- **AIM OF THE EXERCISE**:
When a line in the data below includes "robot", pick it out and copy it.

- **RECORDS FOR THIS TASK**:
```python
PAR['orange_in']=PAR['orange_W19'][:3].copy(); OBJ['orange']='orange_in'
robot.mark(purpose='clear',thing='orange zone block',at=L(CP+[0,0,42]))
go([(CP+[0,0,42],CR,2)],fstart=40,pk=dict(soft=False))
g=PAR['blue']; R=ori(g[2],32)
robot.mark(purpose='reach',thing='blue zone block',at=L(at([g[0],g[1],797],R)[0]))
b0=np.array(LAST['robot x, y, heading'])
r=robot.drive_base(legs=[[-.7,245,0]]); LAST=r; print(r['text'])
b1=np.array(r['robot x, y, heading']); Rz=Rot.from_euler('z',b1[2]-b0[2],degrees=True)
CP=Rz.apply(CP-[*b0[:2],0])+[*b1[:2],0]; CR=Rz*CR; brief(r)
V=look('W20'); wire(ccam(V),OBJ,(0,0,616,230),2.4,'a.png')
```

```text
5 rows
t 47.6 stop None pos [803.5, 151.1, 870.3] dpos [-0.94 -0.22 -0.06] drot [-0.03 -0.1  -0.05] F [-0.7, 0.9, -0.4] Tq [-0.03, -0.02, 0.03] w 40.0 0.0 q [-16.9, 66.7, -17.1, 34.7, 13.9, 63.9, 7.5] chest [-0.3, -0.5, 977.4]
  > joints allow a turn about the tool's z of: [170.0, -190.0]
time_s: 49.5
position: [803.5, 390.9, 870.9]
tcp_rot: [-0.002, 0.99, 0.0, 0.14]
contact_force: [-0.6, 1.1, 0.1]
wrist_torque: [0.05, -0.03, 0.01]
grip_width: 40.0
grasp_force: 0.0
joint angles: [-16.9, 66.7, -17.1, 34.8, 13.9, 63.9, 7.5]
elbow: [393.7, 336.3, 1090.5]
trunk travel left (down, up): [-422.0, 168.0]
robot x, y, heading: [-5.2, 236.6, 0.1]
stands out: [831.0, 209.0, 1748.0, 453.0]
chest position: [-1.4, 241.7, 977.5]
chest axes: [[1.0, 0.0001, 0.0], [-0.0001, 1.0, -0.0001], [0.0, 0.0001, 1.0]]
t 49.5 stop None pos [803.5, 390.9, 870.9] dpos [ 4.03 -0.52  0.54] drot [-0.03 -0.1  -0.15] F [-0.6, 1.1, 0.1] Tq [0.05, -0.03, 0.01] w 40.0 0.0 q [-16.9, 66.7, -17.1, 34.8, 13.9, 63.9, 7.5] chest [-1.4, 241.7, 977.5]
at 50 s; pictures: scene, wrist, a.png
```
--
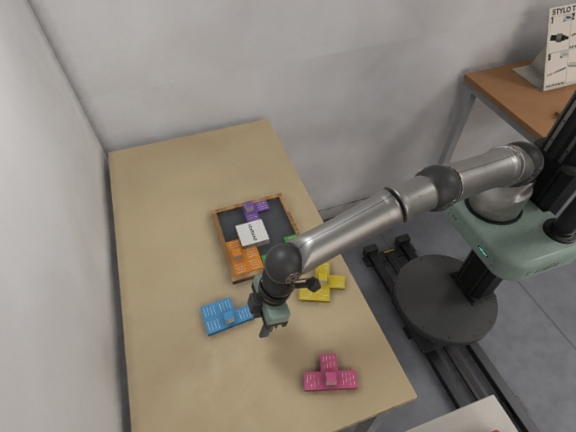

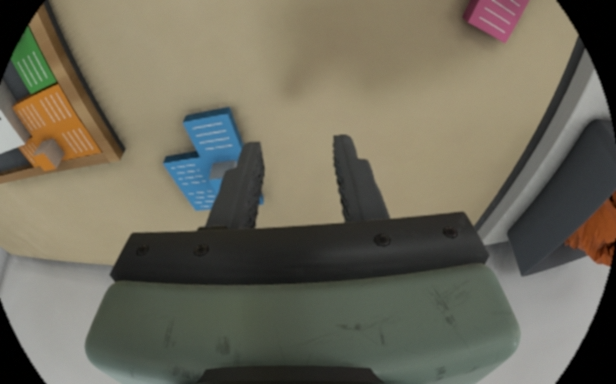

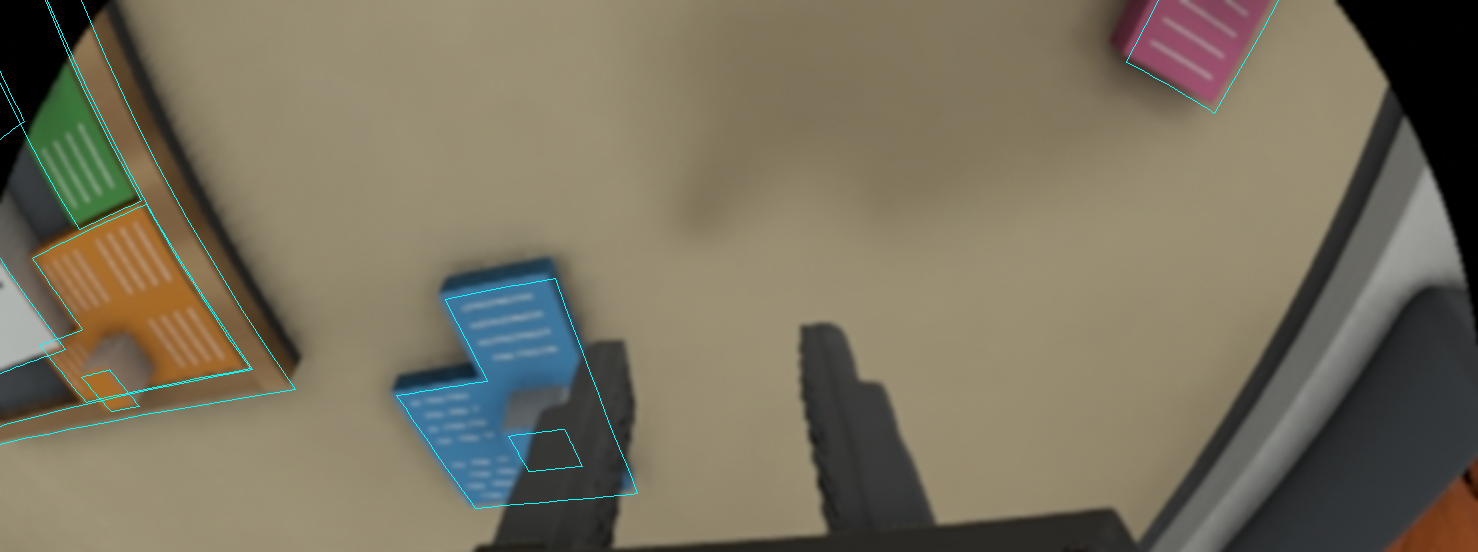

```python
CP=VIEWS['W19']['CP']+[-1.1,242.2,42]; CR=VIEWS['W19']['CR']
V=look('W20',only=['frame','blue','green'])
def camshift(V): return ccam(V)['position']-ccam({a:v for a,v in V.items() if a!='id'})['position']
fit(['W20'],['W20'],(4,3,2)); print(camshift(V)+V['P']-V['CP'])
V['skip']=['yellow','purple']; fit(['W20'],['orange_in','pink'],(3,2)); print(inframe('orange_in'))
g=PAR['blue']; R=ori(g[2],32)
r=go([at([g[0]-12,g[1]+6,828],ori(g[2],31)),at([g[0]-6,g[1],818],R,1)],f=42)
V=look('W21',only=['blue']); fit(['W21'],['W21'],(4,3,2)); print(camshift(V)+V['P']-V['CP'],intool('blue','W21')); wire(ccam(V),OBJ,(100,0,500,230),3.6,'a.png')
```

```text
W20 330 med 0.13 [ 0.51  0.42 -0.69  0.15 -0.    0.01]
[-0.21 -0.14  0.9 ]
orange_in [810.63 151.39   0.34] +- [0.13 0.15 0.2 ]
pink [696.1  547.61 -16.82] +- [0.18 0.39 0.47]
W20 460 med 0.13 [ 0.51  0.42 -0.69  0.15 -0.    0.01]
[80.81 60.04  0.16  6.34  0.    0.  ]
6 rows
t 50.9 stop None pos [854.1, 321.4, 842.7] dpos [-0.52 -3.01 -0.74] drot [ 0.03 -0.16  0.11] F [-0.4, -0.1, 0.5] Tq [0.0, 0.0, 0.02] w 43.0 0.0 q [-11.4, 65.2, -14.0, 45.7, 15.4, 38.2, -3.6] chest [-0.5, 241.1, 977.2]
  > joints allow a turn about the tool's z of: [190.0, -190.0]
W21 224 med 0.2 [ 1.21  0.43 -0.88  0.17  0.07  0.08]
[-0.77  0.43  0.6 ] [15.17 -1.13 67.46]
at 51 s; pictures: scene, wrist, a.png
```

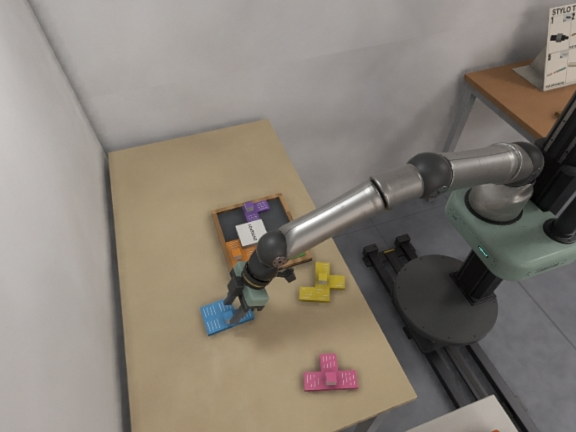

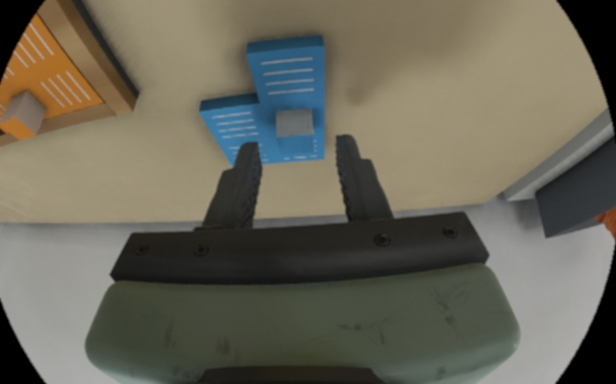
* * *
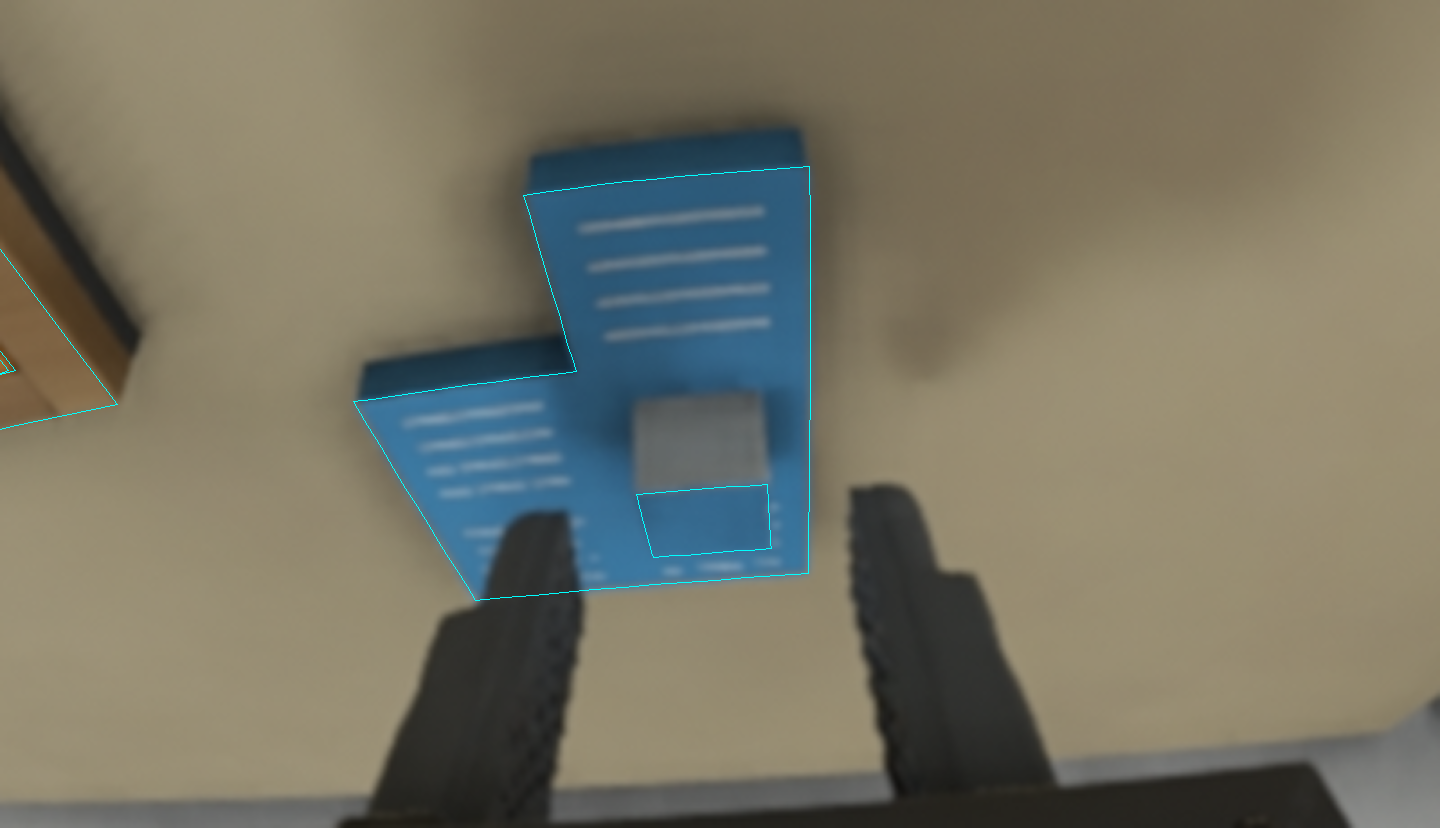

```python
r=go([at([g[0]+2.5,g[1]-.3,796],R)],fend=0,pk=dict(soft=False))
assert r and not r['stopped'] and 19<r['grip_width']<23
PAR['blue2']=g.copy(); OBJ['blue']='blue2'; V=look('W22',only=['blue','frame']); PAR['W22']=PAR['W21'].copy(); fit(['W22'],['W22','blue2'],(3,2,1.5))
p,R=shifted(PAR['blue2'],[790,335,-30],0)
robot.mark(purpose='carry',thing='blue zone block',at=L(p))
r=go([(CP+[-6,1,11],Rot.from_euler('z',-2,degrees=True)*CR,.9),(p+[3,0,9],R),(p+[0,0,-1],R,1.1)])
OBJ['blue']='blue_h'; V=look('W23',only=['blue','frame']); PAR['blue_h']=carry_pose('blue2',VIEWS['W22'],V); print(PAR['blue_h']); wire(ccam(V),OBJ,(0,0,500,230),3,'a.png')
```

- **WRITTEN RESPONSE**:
robot.mark(purpose='clear',thing='orange zone block',at=L(CP+[0,0,42]))
robot.mark(purpose='reach',thing='blue zone block',at=L(at([g[0],g[1],797],R)[0]))
b0=np.array(LAST['robot x, y, heading'])
r=robot.drive_base(legs=[[-.7,245,0]]); LAST=r; print(r['text'])
b1=np.array(r['robot x, y, heading']); Rz=Rot.from_euler('z',b1[2]-b0[2],degrees=True)
robot x, y, heading: [-5.2, 236.6, 0.1]
robot.mark(purpose='carry',thing='blue zone block',at=L(p))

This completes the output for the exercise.